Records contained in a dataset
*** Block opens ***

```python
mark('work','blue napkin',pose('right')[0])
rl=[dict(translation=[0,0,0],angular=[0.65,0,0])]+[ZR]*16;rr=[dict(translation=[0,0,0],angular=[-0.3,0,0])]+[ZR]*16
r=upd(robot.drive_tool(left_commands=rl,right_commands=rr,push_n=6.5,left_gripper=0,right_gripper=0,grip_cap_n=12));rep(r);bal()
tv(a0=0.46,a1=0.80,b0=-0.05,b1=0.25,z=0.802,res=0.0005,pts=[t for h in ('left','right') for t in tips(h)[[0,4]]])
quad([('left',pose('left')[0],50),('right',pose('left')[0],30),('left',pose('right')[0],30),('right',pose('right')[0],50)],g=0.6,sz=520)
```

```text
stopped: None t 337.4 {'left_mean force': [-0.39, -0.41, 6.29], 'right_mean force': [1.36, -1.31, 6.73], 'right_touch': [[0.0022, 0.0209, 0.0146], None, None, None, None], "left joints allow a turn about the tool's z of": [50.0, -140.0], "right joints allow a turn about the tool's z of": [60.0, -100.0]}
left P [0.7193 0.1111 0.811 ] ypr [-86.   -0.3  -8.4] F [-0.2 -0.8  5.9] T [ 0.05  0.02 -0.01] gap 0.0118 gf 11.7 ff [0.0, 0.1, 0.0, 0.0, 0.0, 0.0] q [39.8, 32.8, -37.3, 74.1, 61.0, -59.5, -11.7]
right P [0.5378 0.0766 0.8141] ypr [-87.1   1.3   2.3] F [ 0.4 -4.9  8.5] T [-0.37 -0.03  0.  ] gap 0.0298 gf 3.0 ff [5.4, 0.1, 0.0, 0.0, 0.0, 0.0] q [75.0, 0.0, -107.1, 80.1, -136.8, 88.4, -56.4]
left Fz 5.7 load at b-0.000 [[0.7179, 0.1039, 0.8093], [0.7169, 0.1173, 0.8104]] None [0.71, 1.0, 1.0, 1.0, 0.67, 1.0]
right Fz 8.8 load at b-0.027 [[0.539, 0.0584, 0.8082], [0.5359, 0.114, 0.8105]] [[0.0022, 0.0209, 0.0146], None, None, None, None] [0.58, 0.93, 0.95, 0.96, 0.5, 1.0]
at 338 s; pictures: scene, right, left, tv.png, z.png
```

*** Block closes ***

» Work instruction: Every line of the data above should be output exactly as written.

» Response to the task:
```python
mark('work','blue napkin',pose('right')[0])
rl=[dict(translation=[0,0,0],angular=[0.65,0,0])]+[ZR]*16;rr=[dict(translation=[0,0,0],angular=[-0.3,0,0])]+[ZR]*16
r=upd(robot.drive_tool(left_commands=rl,right_commands=rr,push_n=6.5,left_gripper=0,right_gripper=0,grip_cap_n=12));rep(r);bal()
tv(a0=0.46,a1=0.80,b0=-0.05,b1=0.25,z=0.802,res=0.0005,pts=[t for h in ('left','right') for t in tips(h)[[0,4]]])
quad([('left',pose('left')[0],50),('right',pose('left')[0],30),('left',pose('right')[0],30),('right',pose('right')[0],50)],g=0.6,sz=520)
```

```text
stopped: None t 337.4 {'left_mean force': [-0.39, -0.41, 6.29], 'right_mean force': [1.36, -1.31, 6.73], 'right_touch': [[0.0022, 0.0209, 0.0146], None, None, None, None], "left joints allow a turn about the tool's z of": [50.0, -140.0], "right joints allow a turn about the tool's z of": [60.0, -100.0]}
left P [0.7193 0.1111 0.811 ] ypr [-86.   -0.3  -8.4] F [-0.2 -0.8  5.9] T [ 0.05  0.02 -0.01] gap 0.0118 gf 11.7 ff [0.0, 0.1, 0.0, 0.0, 0.0, 0.0] q [39.8, 32.8, -37.3, 74.1, 61.0, -59.5, -11.7]
right P [0.5378 0.0766 0.8141] ypr [-87.1   1.3   2.3] F [ 0.4 -4.9  8.5] T [-0.37 -0.03  0.  ] gap 0.0298 gf 3.0 ff [5.4, 0.1, 0.0, 0.0, 0.0, 0.0] q [75.0, 0.0, -107.1, 80.1, -136.8, 88.4, -56.4]
left Fz 5.7 load at b-0.000 [[0.7179, 0.1039, 0.8093], [0.7169, 0.1173, 0.8104]] None [0.71, 1.0, 1.0, 1.0, 0.67, 1.0]
right Fz 8.8 load at b-0.027 [[0.539, 0.0584, 0.8082], [0.5359, 0.114, 0.8105]] [[0.0022, 0.0209, 0.0146], None, None, None, None] [0.58, 0.93, 0.95, 0.96, 0.5, 1.0]
at 338 s; pictures: scene, right, left, tv.png, z.png
```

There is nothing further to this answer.